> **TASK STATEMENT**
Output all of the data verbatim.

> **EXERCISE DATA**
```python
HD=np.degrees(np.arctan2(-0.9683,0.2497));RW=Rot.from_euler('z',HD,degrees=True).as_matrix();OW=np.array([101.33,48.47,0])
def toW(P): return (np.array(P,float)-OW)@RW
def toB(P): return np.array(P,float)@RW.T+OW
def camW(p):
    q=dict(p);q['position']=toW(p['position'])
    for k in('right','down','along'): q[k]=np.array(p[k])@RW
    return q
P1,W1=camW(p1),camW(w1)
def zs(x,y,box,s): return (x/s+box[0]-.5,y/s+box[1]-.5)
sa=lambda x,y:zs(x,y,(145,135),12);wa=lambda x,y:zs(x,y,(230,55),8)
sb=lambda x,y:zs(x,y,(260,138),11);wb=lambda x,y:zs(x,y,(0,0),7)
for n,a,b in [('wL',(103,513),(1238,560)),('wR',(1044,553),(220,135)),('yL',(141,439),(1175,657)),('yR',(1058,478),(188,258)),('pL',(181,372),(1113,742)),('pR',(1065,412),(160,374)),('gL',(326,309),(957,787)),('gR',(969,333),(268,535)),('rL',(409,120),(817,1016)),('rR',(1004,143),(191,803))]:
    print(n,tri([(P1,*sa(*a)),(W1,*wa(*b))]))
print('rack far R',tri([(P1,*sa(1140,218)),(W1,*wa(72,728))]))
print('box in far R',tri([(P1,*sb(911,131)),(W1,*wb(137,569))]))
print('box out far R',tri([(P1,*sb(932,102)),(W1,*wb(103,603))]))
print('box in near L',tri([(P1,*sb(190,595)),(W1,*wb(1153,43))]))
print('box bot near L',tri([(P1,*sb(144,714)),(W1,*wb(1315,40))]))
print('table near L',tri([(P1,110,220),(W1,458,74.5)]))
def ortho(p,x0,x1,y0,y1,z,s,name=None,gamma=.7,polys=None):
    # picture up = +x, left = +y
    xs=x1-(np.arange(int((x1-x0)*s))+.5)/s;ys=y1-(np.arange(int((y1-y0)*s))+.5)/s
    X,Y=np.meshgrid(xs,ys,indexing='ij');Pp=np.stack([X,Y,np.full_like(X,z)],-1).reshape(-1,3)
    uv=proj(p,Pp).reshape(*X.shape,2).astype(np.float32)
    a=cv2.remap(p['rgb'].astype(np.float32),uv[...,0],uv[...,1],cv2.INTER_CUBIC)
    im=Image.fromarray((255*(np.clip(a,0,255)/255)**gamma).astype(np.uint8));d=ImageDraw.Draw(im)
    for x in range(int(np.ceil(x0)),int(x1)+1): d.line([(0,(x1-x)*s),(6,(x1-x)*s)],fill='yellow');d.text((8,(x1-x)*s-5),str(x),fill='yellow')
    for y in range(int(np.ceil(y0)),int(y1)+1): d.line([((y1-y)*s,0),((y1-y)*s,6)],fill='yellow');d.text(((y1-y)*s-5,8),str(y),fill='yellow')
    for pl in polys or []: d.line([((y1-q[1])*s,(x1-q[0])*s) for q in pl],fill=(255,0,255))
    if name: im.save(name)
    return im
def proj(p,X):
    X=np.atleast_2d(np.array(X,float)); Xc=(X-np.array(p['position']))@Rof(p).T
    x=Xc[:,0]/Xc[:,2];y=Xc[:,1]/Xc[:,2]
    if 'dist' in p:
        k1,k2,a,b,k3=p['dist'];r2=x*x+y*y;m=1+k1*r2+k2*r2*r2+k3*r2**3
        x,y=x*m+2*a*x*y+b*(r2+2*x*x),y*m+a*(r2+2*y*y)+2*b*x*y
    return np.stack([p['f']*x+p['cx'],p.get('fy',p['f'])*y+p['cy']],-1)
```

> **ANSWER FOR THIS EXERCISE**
```python
HD=np.degrees(np.arctan2(-0.9683,0.2497));RW=Rot.from_euler('z',HD,degrees=True).as_matrix();OW=np.array([101.33,48.47,0])
def toW(P): return (np.array(P,float)-OW)@RW
def toB(P): return np.array(P,float)@RW.T+OW
def camW(p):
    q=dict(p);q['position']=toW(p['position'])
    for k in('right','down','along'): q[k]=np.array(p[k])@RW
    return q
P1,W1=camW(p1),camW(w1)
def zs(x,y,box,s): return (x/s+box[0]-.5,y/s+box[1]-.5)
sa=lambda x,y:zs(x,y,(145,135),12);wa=lambda x,y:zs(x,y,(230,55),8)
sb=lambda x,y:zs(x,y,(260,138),11);wb=lambda x,y:zs(x,y,(0,0),7)
for n,a,b in [('wL',(103,513),(1238,560)),('wR',(1044,553),(220,135)),('yL',(141,439),(1175,657)),('yR',(1058,478),(188,258)),('pL',(181,372),(1113,742)),('pR',(1065,412),(160,374)),('gL',(326,309),(957,787)),('gR',(969,333),(268,535)),('rL',(409,120),(817,1016)),('rR',(1004,143),(191,803))]:
    print(n,tri([(P1,*sa(*a)),(W1,*wa(*b))]))
print('rack far R',tri([(P1,*sa(1140,218)),(W1,*wa(72,728))]))
print('box in far R',tri([(P1,*sb(911,131)),(W1,*wb(137,569))]))
print('box out far R',tri([(P1,*sb(932,102)),(W1,*wb(103,603))]))
print('box in near L',tri([(P1,*sb(190,595)),(W1,*wb(1153,43))]))
print('box bot near L',tri([(P1,*sb(144,714)),(W1,*wb(1315,40))]))
print('table near L',tri([(P1,110,220),(W1,458,74.5)]))
def ortho(p,x0,x1,y0,y1,z,s,name=None,gamma=.7,polys=None):
    # picture up = +x, left = +y
    xs=x1-(np.arange(int((x1-x0)*s))+.5)/s;ys=y1-(np.arange(int((y1-y0)*s))+.5)/s
    X,Y=np.meshgrid(xs,ys,indexing='ij');Pp=np.stack([X,Y,np.full_like(X,z)],-1).reshape(-1,3)
    uv=proj(p,Pp).reshape(*X.shape,2).astype(np.float32)
    a=cv2.remap(p['rgb'].astype(np.float32),uv[...,0],uv[...,1],cv2.INTER_CUBIC)
    im=Image.fromarray((255*(np.clip(a,0,255)/255)**gamma).astype(np.uint8));d=ImageDraw.Draw(im)
    for x in range(int(np.ceil(x0)),int(x1)+1): d.line([(0,(x1-x)*s),(6,(x1-x)*s)],fill='yellow');d.text((8,(x1-x)*s-5),str(x),fill='yellow')
    for y in range(int(np.ceil(y0)),int(y1)+1): d.line([((y1-y)*s,0),((y1-y)*s,6)],fill='yellow');d.text(((y1-y)*s-5,8),str(y),fill='yellow')
    for pl in polys or []: d.line([((y1-q[1])*s,(x1-q[0])*s) for q in pl],fill=(255,0,255))
    if name: im.save(name)
    return im
def proj(p,X):
    X=np.atleast_2d(np.array(X,float)); Xc=(X-np.array(p['position']))@Rof(p).T
    x=Xc[:,0]/Xc[:,2];y=Xc[:,1]/Xc[:,2]
    if 'dist' in p:
        k1,k2,a,b,k3=p['dist'];r2=x*x+y*y;m=1+k1*r2+k2*r2*r2+k3*r2**3
        x,y=x*m+2*a*x*y+b*(r2+2*x*x),y*m+a*(r2+2*y*y)+2*b*x*y
    return np.stack([p['f']*x+p['cx'],p.get('fy',p['f'])*y+p['cy']],-1)
```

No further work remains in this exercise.